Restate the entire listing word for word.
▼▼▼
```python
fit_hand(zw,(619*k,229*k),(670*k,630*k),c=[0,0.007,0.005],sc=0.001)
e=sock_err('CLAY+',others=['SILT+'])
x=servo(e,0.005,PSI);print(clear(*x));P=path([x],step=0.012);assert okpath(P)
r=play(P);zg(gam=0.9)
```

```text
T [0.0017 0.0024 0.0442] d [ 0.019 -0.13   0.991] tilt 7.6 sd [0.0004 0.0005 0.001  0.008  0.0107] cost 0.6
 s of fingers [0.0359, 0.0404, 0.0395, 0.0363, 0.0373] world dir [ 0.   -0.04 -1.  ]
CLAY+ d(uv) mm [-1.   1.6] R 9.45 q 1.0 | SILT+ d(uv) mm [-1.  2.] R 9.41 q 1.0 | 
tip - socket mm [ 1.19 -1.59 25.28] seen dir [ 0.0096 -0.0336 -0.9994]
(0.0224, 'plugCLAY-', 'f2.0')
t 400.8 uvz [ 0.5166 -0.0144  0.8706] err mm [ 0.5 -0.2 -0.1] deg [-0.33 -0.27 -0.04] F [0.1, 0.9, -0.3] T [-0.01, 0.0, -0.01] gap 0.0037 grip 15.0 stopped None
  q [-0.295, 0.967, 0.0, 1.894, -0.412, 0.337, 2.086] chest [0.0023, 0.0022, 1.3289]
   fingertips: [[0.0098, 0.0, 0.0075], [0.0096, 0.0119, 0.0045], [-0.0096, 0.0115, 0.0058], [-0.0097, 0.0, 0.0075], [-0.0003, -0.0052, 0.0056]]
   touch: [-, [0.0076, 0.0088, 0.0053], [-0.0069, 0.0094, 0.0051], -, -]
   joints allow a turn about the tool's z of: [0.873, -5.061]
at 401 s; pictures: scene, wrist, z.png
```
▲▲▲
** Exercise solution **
```python
fit_hand(zw,(619*k,229*k),(670*k,630*k),c=[0,0.007,0.005],sc=0.001)
e=sock_err('CLAY+',others=['SILT+'])
x=servo(e,0.005,PSI);print(clear(*x));P=path([x],step=0.012);assert okpath(P)
r=play(P);zg(gam=0.9)
```

```text
T [0.0017 0.0024 0.0442] d [ 0.019 -0.13   0.991] tilt 7.6 sd [0.0004 0.0005 0.001  0.008  0.0107] cost 0.6
 s of fingers [0.0359, 0.0404, 0.0395, 0.0363, 0.0373] world dir [ 0.   -0.04 -1.  ]
CLAY+ d(uv) mm [-1.   1.6] R 9.45 q 1.0 | SILT+ d(uv) mm [-1.  2.] R 9.41 q 1.0 | 
tip - socket mm [ 1.19 -1.59 25.28] seen dir [ 0.0096 -0.0336 -0.9994]
(0.0224, 'plugCLAY-', 'f2.0')
t 400.8 uvz [ 0.5166 -0.0144  0.8706] err mm [ 0.5 -0.2 -0.1] deg [-0.33 -0.27 -0.04] F [0.1, 0.9, -0.3] T [-0.01, 0.0, -0.01] gap 0.0037 grip 15.0 stopped None
  q [-0.295, 0.967, 0.0, 1.894, -0.412, 0.337, 2.086] chest [0.0023, 0.0022, 1.3289]
   fingertips: [[0.0098, 0.0, 0.0075], [0.0096, 0.0119, 0.0045], [-0.0096, 0.0115, 0.0058], [-0.0097, 0.0, 0.0075], [-0.0003, -0.0052, 0.0056]]
   touch: [-, [0.0076, 0.0088, 0.0053], [-0.0069, 0.0094, 0.0051], -, -]
   joints allow a turn about the tool's z of: [0.873, -5.061]
at 401 s; pictures: scene, wrist, z.png
```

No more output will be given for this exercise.